The Woman Leads: The Belly Dancer in Egyptian Cinema

Instructor: Nada Serhan

The golden age of Egyptian cinema (1940s-1960s) brought colorful life to the intricacies of Arabic and Egyptian culture. Women and their representation were a vast part of the industry, and while female roles could be stereotypical, many were challenging and bold. A crucial but often-overlooked role was that of the belly dancer, with many films helmed by belly dancers, featuring them in leading roles, or having them played by prominent actresses. Under a critical lens, these films reveal a fiercely independent and strong representation of the Arab woman, and particularly the Egyptian woman who attains a unique identity and manages to enjoy different spheres of life more freely than otherwise. The belly dancer emerges as an embodiment of women’s drive and strength.

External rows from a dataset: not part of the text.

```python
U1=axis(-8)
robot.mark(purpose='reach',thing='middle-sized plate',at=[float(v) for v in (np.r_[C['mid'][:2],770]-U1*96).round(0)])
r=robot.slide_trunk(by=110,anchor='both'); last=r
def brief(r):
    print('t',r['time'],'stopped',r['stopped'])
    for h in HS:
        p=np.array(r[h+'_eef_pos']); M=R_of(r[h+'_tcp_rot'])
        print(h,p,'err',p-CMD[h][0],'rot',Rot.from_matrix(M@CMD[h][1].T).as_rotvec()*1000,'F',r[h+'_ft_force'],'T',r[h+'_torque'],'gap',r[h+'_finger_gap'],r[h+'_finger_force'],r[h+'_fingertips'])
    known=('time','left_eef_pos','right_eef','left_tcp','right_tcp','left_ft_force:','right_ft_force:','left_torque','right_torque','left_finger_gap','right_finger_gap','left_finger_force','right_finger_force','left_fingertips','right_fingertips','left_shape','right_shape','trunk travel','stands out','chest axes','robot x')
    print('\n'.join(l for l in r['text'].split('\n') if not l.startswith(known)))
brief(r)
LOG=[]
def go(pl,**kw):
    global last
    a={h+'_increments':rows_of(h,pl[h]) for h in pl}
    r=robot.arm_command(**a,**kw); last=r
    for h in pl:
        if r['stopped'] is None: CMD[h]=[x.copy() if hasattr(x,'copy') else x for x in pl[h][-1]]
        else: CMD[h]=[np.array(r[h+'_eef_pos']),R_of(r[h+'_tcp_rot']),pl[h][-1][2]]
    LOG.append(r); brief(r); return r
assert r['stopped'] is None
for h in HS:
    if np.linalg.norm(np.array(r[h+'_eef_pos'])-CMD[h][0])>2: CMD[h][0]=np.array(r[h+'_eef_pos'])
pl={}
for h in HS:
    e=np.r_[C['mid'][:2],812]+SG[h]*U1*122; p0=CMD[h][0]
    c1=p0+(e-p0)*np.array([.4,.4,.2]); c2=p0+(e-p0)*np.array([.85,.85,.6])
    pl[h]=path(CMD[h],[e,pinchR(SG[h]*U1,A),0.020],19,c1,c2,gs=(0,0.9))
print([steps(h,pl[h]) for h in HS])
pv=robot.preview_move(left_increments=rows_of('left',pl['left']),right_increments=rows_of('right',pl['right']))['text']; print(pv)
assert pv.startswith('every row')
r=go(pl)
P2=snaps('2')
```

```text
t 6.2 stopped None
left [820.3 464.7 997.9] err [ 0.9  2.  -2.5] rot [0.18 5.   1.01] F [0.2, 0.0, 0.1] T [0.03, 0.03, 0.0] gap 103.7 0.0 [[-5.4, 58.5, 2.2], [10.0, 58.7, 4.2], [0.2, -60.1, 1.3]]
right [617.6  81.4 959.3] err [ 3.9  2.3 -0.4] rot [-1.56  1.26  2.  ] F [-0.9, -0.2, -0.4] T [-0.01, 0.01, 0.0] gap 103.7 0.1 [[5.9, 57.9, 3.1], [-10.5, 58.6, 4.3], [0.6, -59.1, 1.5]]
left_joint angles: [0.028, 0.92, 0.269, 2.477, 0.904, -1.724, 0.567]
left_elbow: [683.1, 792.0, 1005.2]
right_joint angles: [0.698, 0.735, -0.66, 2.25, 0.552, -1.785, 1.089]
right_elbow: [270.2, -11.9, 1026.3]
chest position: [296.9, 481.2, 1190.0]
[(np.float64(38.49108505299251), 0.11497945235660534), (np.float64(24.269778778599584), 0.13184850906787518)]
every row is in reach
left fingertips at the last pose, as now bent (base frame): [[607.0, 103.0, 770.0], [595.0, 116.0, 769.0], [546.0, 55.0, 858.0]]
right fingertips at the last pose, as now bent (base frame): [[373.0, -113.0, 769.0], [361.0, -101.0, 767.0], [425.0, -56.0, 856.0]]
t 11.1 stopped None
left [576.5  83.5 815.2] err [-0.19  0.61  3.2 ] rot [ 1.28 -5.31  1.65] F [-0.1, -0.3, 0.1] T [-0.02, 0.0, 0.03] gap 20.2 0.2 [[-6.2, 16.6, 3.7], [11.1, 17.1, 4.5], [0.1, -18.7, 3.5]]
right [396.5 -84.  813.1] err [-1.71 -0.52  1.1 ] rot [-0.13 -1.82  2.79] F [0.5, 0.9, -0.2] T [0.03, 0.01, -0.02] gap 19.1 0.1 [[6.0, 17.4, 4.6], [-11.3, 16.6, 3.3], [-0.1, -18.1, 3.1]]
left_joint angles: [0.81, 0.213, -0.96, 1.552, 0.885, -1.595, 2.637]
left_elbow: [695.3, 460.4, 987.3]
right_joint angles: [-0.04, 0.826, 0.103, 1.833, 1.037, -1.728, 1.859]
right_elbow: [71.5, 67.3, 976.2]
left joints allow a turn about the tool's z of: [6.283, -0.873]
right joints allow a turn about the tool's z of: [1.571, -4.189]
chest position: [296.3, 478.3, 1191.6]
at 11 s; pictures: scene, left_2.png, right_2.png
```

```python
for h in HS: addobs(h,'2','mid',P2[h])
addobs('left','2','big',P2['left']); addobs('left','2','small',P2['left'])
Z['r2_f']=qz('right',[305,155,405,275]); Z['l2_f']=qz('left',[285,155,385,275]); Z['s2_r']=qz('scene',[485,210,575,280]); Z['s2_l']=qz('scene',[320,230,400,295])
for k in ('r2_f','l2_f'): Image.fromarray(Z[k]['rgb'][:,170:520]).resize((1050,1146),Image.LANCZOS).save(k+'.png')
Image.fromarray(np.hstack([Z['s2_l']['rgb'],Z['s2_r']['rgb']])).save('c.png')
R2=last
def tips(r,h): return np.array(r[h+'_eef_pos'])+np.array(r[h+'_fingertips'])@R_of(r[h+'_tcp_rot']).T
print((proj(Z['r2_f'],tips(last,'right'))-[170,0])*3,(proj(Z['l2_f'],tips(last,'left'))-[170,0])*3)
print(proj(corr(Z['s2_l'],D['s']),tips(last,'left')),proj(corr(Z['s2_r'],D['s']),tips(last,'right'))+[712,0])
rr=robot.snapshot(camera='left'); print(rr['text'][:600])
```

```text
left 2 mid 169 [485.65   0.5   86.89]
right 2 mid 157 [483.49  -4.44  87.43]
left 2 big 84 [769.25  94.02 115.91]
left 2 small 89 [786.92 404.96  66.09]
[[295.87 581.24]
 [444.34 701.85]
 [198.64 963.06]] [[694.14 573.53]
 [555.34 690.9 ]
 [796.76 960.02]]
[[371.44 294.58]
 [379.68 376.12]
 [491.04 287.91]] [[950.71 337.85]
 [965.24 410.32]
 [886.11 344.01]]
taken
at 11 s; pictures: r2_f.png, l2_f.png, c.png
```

We will begin the course with an introduction to Egyptian Cinema and female performers. Following this, we wil turn to films that give prominence to belly dancers, analyzing them with a critical eye on the representation of women and how the body functions in different spheres. In discussing the films, we will also highlight the differences in freedom enjoyed by female characters on screen and their performers in real life. Throughout the course, our exploration will be informed by theories of storytelling, performance, film, and feminism. Why does belly dancing automatically evoke a sexualized image? Is that all the art has to offer? As the course concludes, we will not only have illuminated a crucial chapter in Egyptian cinema, but also re-assessed our own attitudes towards women, dance, and their representation in film.

Maximum enrollment: 10


Monday-Saturday, 19:30 – 22:30
20-25 September
18 hours (1 week)


5 Rue des Fontaines du Temple
75003, Paris

All PICT courses are held in person.